Christian Wulff. Quelle: dpa Picture-Alliance

In einer Nebenstraße unweit des Shanghaier Finanzdistrikts ist Christian Wulff noch immer Präsident. Nicht mehr von Deutschland, natürlich. Aber immerhin von einer Nichtregierungsorganisation, die im 18. Stock eines verglasten Hochhauses residiert. Global Alliance of SMEs (Gasme), heißt sie, in ihrem Büro werkelt rund ein Dutzend einheimische Mitarbeiter unter flackerndem Neonlicht, in den Regalen stehen Auszeichnungen der chinesischen Regierung. Und an ihrer Spitze steht: Wulff, bis 2012 Bundespräsident der Bundesrepublik Deutschland, seit seinem erzwungenen Rücktritt der jüngste Altbundespräsident aller Zeiten, auf der Suche nach einer (Lebens)aufgabe.

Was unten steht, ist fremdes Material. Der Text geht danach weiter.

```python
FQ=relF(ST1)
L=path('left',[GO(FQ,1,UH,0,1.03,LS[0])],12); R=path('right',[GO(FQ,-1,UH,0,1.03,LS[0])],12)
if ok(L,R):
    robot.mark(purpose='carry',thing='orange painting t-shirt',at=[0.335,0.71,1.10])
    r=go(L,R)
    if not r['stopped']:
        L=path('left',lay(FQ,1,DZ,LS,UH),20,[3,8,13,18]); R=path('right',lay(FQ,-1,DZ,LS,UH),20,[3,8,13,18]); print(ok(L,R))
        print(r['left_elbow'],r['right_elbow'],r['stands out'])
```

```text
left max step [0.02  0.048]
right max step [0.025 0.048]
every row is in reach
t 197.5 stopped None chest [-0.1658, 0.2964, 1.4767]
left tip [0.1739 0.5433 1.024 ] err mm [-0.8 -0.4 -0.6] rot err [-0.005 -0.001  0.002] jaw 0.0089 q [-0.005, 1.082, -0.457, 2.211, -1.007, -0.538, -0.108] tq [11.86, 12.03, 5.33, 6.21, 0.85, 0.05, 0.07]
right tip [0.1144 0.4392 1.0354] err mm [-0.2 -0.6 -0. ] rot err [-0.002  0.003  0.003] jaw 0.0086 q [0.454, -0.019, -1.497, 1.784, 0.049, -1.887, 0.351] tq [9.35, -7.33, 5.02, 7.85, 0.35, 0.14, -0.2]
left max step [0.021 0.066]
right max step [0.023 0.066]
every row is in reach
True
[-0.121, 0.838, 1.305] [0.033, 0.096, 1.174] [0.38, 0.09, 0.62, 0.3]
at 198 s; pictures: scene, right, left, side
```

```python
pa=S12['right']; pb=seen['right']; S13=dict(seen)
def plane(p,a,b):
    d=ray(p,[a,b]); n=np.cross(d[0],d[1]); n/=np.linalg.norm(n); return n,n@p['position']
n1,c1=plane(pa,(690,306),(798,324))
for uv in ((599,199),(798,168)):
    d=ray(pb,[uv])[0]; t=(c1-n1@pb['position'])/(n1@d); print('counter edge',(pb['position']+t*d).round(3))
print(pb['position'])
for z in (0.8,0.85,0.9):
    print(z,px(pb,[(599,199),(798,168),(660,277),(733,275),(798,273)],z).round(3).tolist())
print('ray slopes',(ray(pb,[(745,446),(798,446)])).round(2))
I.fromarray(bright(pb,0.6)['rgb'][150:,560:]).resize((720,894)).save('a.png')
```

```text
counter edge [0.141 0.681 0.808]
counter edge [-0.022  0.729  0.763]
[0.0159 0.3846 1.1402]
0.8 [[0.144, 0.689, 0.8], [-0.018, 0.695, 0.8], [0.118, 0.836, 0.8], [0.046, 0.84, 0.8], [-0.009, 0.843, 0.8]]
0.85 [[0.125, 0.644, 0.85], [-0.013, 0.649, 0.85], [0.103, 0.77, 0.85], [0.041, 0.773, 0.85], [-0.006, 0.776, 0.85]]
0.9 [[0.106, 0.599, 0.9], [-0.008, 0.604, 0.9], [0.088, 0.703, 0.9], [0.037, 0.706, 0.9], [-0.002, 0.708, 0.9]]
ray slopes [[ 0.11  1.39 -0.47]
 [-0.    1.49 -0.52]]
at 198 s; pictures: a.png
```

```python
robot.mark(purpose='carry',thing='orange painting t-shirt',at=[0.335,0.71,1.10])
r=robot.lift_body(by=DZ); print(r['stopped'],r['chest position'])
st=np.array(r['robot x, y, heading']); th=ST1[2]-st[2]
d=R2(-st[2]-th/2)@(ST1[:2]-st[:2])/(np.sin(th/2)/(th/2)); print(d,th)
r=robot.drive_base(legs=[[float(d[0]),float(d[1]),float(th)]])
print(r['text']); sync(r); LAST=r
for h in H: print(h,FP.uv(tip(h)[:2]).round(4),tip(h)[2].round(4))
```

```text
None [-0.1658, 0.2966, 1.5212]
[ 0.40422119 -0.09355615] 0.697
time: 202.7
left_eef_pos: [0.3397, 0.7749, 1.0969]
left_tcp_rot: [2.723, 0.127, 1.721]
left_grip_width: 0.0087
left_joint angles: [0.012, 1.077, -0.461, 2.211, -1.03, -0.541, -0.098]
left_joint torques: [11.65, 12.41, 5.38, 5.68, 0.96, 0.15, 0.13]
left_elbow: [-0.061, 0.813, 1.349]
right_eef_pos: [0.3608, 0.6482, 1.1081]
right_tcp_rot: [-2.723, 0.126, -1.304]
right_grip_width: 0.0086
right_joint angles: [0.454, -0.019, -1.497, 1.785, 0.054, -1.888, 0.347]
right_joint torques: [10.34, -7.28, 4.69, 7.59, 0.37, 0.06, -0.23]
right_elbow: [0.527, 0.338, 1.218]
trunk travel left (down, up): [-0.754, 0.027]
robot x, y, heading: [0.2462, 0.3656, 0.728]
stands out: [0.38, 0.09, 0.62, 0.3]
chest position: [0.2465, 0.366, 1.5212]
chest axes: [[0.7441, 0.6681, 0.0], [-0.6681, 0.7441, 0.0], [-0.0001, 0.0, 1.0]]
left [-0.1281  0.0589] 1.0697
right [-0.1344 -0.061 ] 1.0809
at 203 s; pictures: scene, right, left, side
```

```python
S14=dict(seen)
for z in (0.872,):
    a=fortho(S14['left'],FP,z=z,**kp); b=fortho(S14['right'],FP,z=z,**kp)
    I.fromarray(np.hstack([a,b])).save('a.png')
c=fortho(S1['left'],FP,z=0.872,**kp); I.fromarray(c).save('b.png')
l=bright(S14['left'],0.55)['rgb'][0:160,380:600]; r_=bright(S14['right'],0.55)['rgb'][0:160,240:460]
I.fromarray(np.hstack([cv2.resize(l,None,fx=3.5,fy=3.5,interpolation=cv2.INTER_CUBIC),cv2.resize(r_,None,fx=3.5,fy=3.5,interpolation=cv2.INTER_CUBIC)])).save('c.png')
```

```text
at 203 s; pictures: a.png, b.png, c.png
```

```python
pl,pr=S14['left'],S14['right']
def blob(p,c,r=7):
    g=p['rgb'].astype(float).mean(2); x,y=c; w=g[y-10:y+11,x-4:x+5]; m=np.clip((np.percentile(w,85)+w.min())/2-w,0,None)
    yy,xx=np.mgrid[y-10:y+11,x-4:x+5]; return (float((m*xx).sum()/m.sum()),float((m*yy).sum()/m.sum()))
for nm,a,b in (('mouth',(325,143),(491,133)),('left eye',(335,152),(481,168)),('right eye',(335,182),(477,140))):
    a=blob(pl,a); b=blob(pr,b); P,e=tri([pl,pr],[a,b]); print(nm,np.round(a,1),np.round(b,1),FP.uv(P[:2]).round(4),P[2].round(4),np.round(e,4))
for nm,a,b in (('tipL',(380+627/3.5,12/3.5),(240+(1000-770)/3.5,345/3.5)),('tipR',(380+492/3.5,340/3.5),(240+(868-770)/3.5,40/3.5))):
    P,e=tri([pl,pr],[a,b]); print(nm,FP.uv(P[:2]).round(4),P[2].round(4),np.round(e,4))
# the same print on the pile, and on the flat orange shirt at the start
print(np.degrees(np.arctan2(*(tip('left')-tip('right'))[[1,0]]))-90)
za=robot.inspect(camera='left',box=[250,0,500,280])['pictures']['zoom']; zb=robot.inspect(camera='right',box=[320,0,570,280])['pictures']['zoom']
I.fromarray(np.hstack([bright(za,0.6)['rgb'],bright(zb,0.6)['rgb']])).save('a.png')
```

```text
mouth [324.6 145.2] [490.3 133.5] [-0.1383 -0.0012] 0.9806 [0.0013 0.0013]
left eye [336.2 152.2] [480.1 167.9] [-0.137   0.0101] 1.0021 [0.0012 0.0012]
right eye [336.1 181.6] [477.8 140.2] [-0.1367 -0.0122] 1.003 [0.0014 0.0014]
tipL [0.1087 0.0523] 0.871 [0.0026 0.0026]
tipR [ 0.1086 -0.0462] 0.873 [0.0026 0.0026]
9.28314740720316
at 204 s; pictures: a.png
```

Hat Wulff die nun in China gefunden? Jedenfalls hat es ihn an die Gasme-Spitze verschlagen. Die Organisation wurde 2009 von der Lobbyorganisation US-China Exchange Association in den USA gegründet und setzt sich offiziell für mittelständische Unternehmen weltweit ein. Die Hauptgeschäftsstelle sitzt aber nicht in den Vereinigten Staaten, sondern im Osten von Shanghai.